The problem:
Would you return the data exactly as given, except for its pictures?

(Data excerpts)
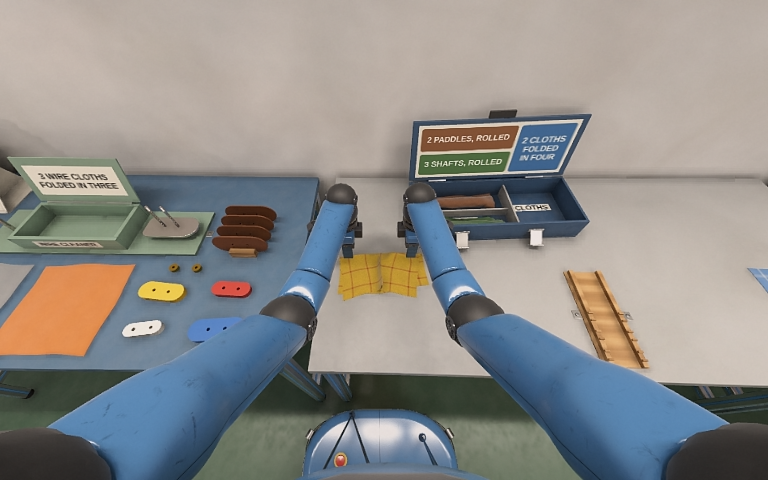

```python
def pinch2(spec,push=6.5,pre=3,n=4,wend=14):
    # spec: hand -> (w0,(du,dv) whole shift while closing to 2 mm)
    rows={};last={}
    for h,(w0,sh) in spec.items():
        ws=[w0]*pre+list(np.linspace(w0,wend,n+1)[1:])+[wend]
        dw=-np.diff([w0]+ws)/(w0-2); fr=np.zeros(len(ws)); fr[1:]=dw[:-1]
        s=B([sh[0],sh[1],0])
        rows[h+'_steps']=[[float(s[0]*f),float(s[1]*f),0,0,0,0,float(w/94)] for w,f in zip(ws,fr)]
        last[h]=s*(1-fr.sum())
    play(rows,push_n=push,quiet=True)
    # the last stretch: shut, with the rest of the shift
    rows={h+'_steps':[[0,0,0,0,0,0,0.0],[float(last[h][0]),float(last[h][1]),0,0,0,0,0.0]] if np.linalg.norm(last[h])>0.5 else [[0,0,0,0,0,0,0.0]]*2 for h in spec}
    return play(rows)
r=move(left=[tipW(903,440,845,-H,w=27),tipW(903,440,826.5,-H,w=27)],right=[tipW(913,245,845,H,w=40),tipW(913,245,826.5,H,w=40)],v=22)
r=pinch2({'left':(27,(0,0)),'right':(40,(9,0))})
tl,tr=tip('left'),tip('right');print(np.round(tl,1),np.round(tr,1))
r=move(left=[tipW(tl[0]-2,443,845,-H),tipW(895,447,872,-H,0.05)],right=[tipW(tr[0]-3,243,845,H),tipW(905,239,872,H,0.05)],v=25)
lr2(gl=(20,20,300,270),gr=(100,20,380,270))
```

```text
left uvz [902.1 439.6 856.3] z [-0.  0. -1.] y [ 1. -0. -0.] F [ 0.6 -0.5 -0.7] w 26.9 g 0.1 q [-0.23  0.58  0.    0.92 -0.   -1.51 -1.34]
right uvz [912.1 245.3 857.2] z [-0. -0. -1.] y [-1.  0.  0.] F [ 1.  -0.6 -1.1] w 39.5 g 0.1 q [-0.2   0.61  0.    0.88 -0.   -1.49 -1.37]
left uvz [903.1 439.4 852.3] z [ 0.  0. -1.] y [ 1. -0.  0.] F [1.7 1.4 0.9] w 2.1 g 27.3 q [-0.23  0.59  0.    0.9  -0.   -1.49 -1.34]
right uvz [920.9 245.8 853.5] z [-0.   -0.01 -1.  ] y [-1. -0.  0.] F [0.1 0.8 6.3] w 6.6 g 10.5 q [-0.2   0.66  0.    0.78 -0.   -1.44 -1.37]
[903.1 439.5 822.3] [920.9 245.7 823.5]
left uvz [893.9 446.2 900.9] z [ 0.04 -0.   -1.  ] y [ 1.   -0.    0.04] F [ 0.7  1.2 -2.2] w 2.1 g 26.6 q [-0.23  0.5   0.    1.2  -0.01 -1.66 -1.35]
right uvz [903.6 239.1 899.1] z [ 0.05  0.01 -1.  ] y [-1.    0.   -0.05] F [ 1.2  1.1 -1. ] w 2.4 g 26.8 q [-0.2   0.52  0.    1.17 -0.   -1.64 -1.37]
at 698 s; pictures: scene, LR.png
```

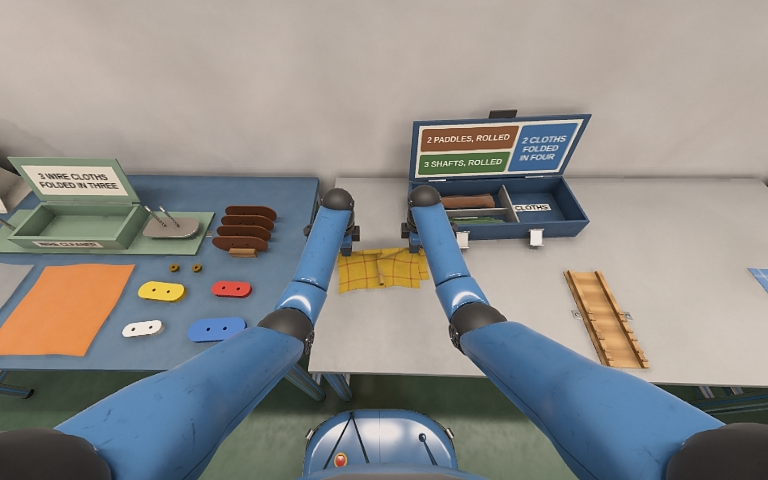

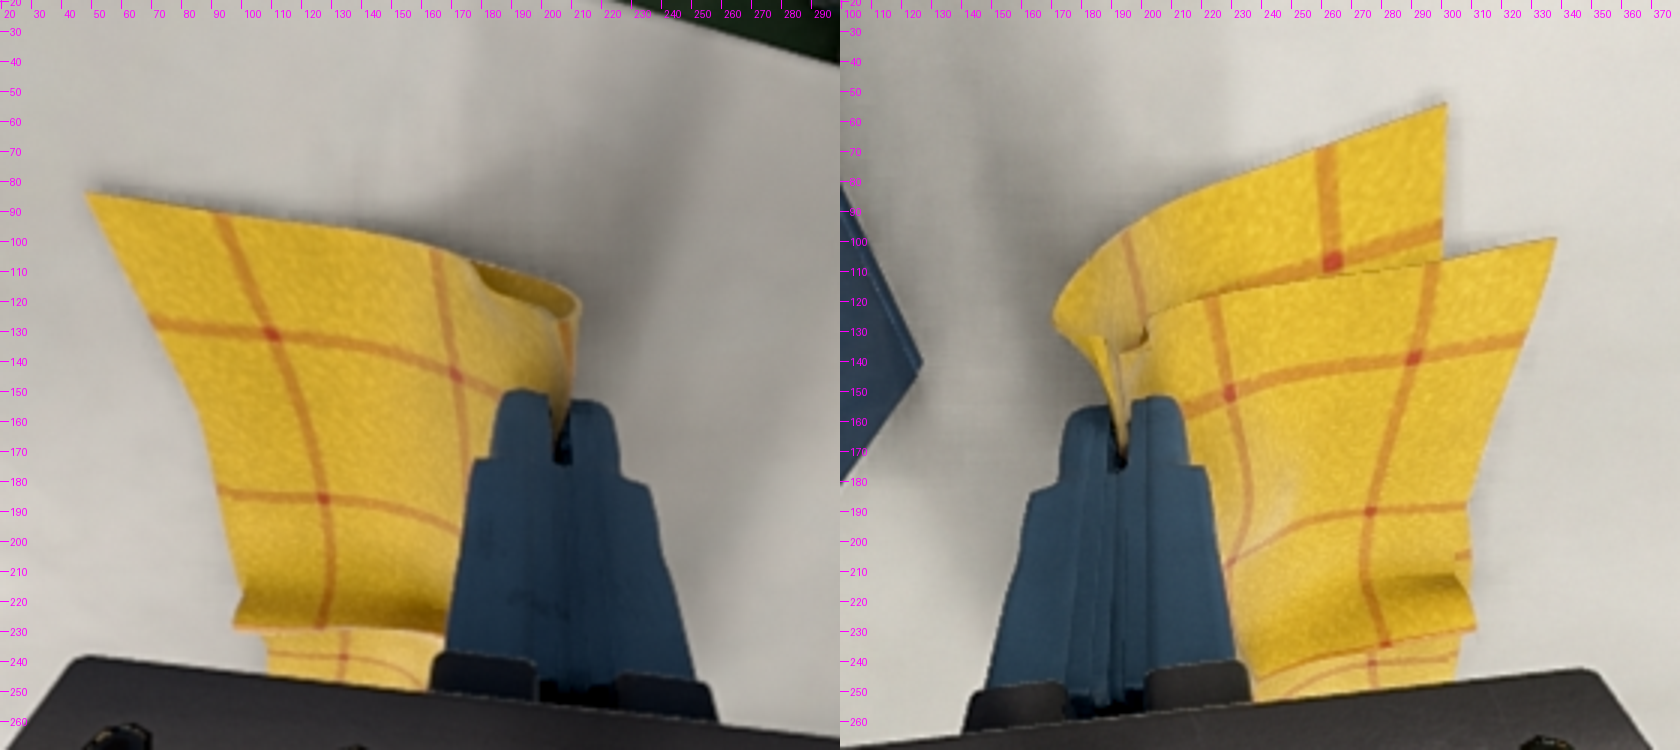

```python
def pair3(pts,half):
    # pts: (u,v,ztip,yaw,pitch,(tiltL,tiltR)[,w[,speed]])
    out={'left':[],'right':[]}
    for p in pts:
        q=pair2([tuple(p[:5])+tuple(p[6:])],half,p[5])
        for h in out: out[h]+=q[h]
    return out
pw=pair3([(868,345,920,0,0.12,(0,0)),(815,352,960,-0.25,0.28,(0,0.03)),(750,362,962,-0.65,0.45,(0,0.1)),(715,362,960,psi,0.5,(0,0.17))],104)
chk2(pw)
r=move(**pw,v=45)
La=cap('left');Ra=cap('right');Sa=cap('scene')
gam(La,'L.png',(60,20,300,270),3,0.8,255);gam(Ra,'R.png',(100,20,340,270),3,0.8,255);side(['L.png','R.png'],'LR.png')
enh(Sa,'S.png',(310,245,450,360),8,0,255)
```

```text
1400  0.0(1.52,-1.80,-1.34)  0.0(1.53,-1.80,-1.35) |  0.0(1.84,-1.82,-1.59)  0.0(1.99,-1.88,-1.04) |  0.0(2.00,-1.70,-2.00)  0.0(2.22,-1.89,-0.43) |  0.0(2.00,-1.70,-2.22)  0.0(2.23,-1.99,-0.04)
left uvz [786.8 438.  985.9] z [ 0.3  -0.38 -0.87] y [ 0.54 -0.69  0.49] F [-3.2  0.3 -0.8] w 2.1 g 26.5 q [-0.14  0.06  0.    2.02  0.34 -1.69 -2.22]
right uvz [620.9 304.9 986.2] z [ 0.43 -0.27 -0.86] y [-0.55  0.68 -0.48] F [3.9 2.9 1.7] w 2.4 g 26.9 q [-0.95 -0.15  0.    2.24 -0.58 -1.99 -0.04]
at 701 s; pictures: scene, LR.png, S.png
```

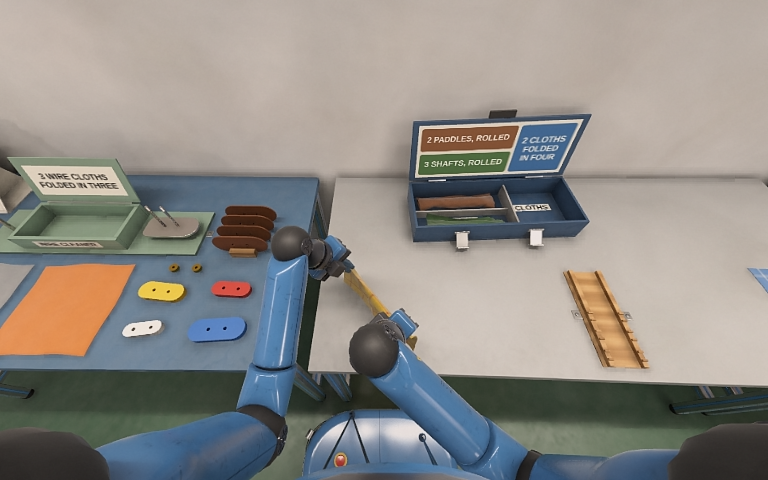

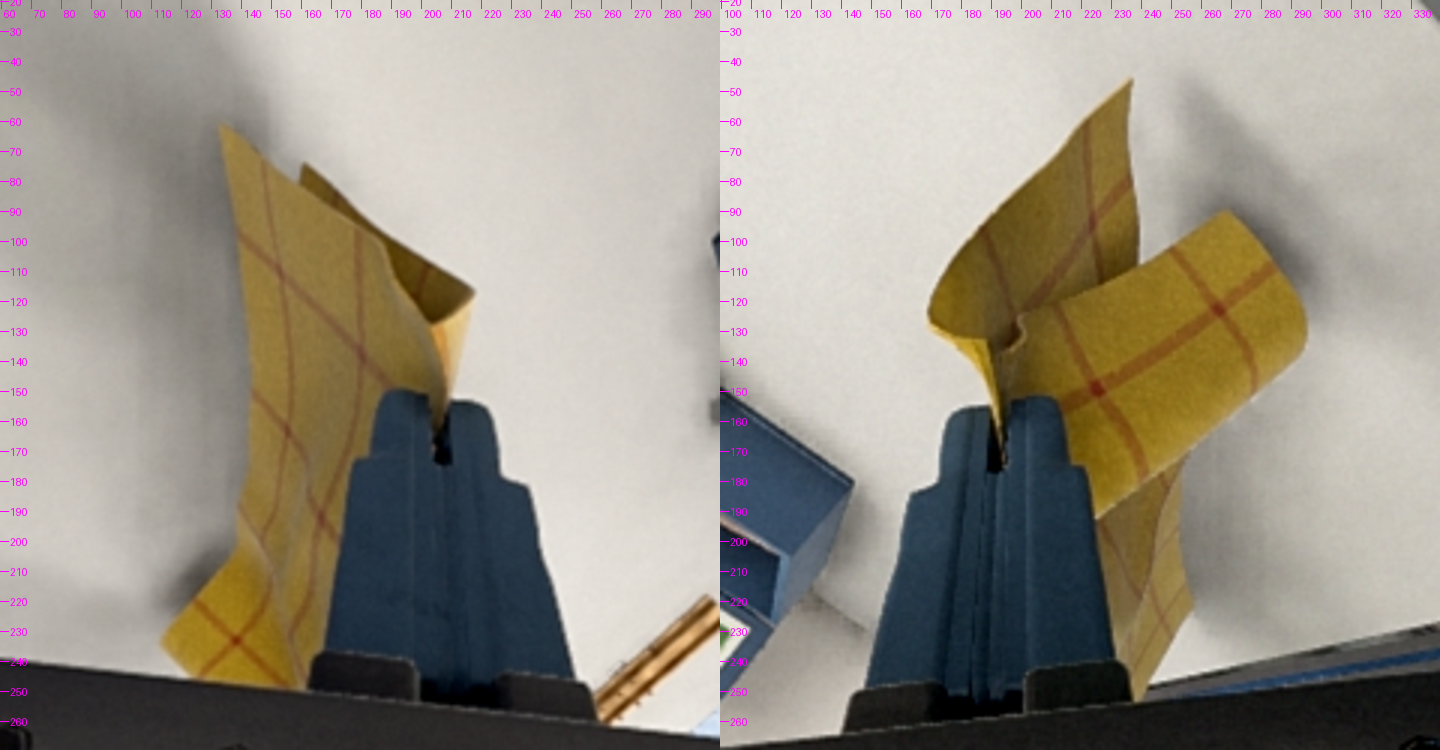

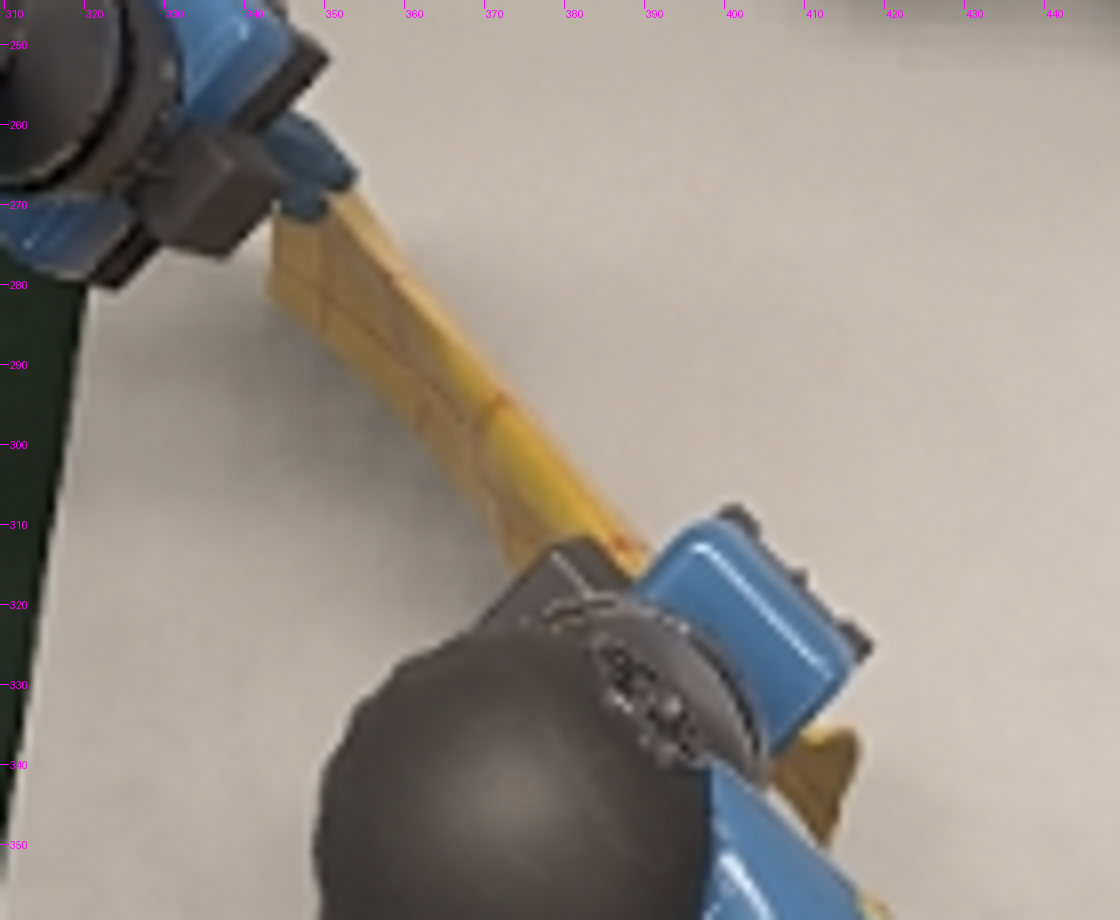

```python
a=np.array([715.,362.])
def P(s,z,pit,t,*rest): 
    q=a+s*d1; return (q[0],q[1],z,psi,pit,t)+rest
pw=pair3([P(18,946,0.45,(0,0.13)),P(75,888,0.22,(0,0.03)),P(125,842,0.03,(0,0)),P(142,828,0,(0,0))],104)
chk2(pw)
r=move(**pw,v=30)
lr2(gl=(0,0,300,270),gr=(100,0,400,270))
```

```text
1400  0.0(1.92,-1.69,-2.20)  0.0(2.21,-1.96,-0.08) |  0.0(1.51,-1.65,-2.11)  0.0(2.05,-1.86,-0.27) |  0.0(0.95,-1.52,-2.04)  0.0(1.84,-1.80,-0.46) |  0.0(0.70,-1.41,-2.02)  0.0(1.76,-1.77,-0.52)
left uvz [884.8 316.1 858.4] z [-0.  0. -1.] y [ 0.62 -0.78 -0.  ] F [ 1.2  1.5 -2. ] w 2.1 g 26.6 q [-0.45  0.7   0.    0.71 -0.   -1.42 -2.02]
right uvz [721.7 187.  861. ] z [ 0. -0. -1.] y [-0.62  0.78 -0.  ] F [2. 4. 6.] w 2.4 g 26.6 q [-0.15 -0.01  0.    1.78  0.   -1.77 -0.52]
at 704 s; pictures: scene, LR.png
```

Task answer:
```python
def pinch2(spec,push=6.5,pre=3,n=4,wend=14):
    # spec: hand -> (w0,(du,dv) whole shift while closing to 2 mm)
    rows={};last={}
    for h,(w0,sh) in spec.items():
        ws=[w0]*pre+list(np.linspace(w0,wend,n+1)[1:])+[wend]
        dw=-np.diff([w0]+ws)/(w0-2); fr=np.zeros(len(ws)); fr[1:]=dw[:-1]
        s=B([sh[0],sh[1],0])
        rows[h+'_steps']=[[float(s[0]*f),float(s[1]*f),0,0,0,0,float(w/94)] for w,f in zip(ws,fr)]
        last[h]=s*(1-fr.sum())
    play(rows,push_n=push,quiet=True)
    # the last stretch: shut, with the rest of the shift
    rows={h+'_steps':[[0,0,0,0,0,0,0.0],[float(last[h][0]),float(last[h][1]),0,0,0,0,0.0]] if np.linalg.norm(last[h])>0.5 else [[0,0,0,0,0,0,0.0]]*2 for h in spec}
    return play(rows)
r=move(left=[tipW(903,440,845,-H,w=27),tipW(903,440,826.5,-H,w=27)],right=[tipW(913,245,845,H,w=40),tipW(913,245,826.5,H,w=40)],v=22)
r=pinch2({'left':(27,(0,0)),'right':(40,(9,0))})
tl,tr=tip('left'),tip('right');print(np.round(tl,1),np.round(tr,1))
r=move(left=[tipW(tl[0]-2,443,845,-H),tipW(895,447,872,-H,0.05)],right=[tipW(tr[0]-3,243,845,H),tipW(905,239,872,H,0.05)],v=25)
lr2(gl=(20,20,300,270),gr=(100,20,380,270))
```

```text
left uvz [902.1 439.6 856.3] z [-0.  0. -1.] y [ 1. -0. -0.] F [ 0.6 -0.5 -0.7] w 26.9 g 0.1 q [-0.23  0.58  0.    0.92 -0.   -1.51 -1.34]
right uvz [912.1 245.3 857.2] z [-0. -0. -1.] y [-1.  0.  0.] F [ 1.  -0.6 -1.1] w 39.5 g 0.1 q [-0.2   0.61  0.    0.88 -0.   -1.49 -1.37]
left uvz [903.1 439.4 852.3] z [ 0.  0. -1.] y [ 1. -0.  0.] F [1.7 1.4 0.9] w 2.1 g 27.3 q [-0.23  0.59  0.    0.9  -0.   -1.49 -1.34]
right uvz [920.9 245.8 853.5] z [-0.   -0.01 -1.  ] y [-1. -0.  0.] F [0.1 0.8 6.3] w 6.6 g 10.5 q [-0.2   0.66  0.    0.78 -0.   -1.44 -1.37]
[903.1 439.5 822.3] [920.9 245.7 823.5]
left uvz [893.9 446.2 900.9] z [ 0.04 -0.   -1.  ] y [ 1.   -0.    0.04] F [ 0.7  1.2 -2.2] w 2.1 g 26.6 q [-0.23  0.5   0.    1.2  -0.01 -1.66 -1.35]
right uvz [903.6 239.1 899.1] z [ 0.05  0.01 -1.  ] y [-1.    0.   -0.05] F [ 1.2  1.1 -1. ] w 2.4 g 26.8 q [-0.2   0.52  0.    1.17 -0.   -1.64 -1.37]
at 698 s; pictures: scene, LR.png
```



```python
def pair3(pts,half):
    # pts: (u,v,ztip,yaw,pitch,(tiltL,tiltR)[,w[,speed]])
    out={'left':[],'right':[]}
    for p in pts:
        q=pair2([tuple(p[:5])+tuple(p[6:])],half,p[5])
        for h in out: out[h]+=q[h]
    return out
pw=pair3([(868,345,920,0,0.12,(0,0)),(815,352,960,-0.25,0.28,(0,0.03)),(750,362,962,-0.65,0.45,(0,0.1)),(715,362,960,psi,0.5,(0,0.17))],104)
chk2(pw)
r=move(**pw,v=45)
La=cap('left');Ra=cap('right');Sa=cap('scene')
gam(La,'L.png',(60,20,300,270),3,0.8,255);gam(Ra,'R.png',(100,20,340,270),3,0.8,255);side(['L.png','R.png'],'LR.png')
enh(Sa,'S.png',(310,245,450,360),8,0,255)
```

```text
1400  0.0(1.52,-1.80,-1.34)  0.0(1.53,-1.80,-1.35) |  0.0(1.84,-1.82,-1.59)  0.0(1.99,-1.88,-1.04) |  0.0(2.00,-1.70,-2.00)  0.0(2.22,-1.89,-0.43) |  0.0(2.00,-1.70,-2.22)  0.0(2.23,-1.99,-0.04)
left uvz [786.8 438.  985.9] z [ 0.3  -0.38 -0.87] y [ 0.54 -0.69  0.49] F [-3.2  0.3 -0.8] w 2.1 g 26.5 q [-0.14  0.06  0.    2.02  0.34 -1.69 -2.22]
right uvz [620.9 304.9 986.2] z [ 0.43 -0.27 -0.86] y [-0.55  0.68 -0.48] F [3.9 2.9 1.7] w 2.4 g 26.9 q [-0.95 -0.15  0.    2.24 -0.58 -1.99 -0.04]
at 701 s; pictures: scene, LR.png, S.png
```




```python
a=np.array([715.,362.])
def P(s,z,pit,t,*rest): 
    q=a+s*d1; return (q[0],q[1],z,psi,pit,t)+rest
pw=pair3([P(18,946,0.45,(0,0.13)),P(75,888,0.22,(0,0.03)),P(125,842,0.03,(0,0)),P(142,828,0,(0,0))],104)
chk2(pw)
r=move(**pw,v=30)
lr2(gl=(0,0,300,270),gr=(100,0,400,270))
```

```text
1400  0.0(1.92,-1.69,-2.20)  0.0(2.21,-1.96,-0.08) |  0.0(1.51,-1.65,-2.11)  0.0(2.05,-1.86,-0.27) |  0.0(0.95,-1.52,-2.04)  0.0(1.84,-1.80,-0.46) |  0.0(0.70,-1.41,-2.02)  0.0(1.76,-1.77,-0.52)
left uvz [884.8 316.1 858.4] z [-0.  0. -1.] y [ 0.62 -0.78 -0.  ] F [ 1.2  1.5 -2. ] w 2.1 g 26.6 q [-0.45  0.7   0.    0.71 -0.   -1.42 -2.02]
right uvz [721.7 187.  861. ] z [ 0. -0. -1.] y [-0.62  0.78 -0.  ] F [2. 4. 6.] w 2.4 g 26.6 q [-0.15 -0.01  0.    1.78  0.   -1.77 -0.52]
at 704 s; pictures: scene, LR.png
```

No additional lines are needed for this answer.